Book Review: Slow Church

Slow Church Book CoverIf the 20th century taught us anything, it taught us that efficiency, calculability, predictability and control are to be most prized, seen most readily in large, corporate chains, most notably McDonalds. Machine-like speed and efficiency are now virtues, celebrated even in our churches. How many people can we get in the door on any given Sunday? How many people have prayed the prayer? How many people have we baptized? How many people have become members? What is the latest fad in church and how can we copy it?

But like any large social movement, there have been little pockets of resistance by people who are willing to ask the tough questions of where this path of destruction might be leading us. One of those pockets of resistance was The Slow Food Movement which began in 1986 in protest to the building of a McDonalds near the Spanish Steps in Rome. “The Slow Food Movement is fundamentally about the richness of common life with the neighbors who grow our food, prepare our food and share our food” (16). The Slow Food Movement has spread worldwide, and its greatest contribution might not be in the area of food, but might be in giving us pause to think through how other areas of our life might have succumbed to the pressures of this cult of speed.

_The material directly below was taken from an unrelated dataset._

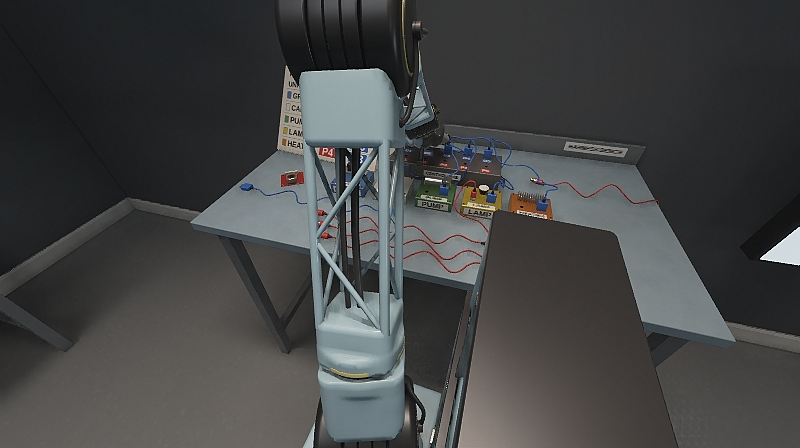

Most recently, Chris Smith and John Pattison have been thinking through how the themes of the Slow Food Movement might shape a view of Slow Church, first through their blog and now in the publication of Slow Church: Cultivating Community in the Patient Way of Jesus. They survey the landscape of American Christianity and conclude:

“Many churches, particularly those driven by church growth models, come dangerously close to reducing Christian to a commodity that can be packaged, marketed and sold. Instead of cultivating a deep, holistic discipleship that touches every aspect of our lives, we’ve confined the life of faith to Sunday mornings, where it can be kept safe and predictable, or to a ‘personal relationship with Jesus Christ,’ which can be managed from the privacy of our own home. Following Jesus has been diminished to a privatized faith rather than a lifelong apprenticeship undertaken in the context of Christian community” (14).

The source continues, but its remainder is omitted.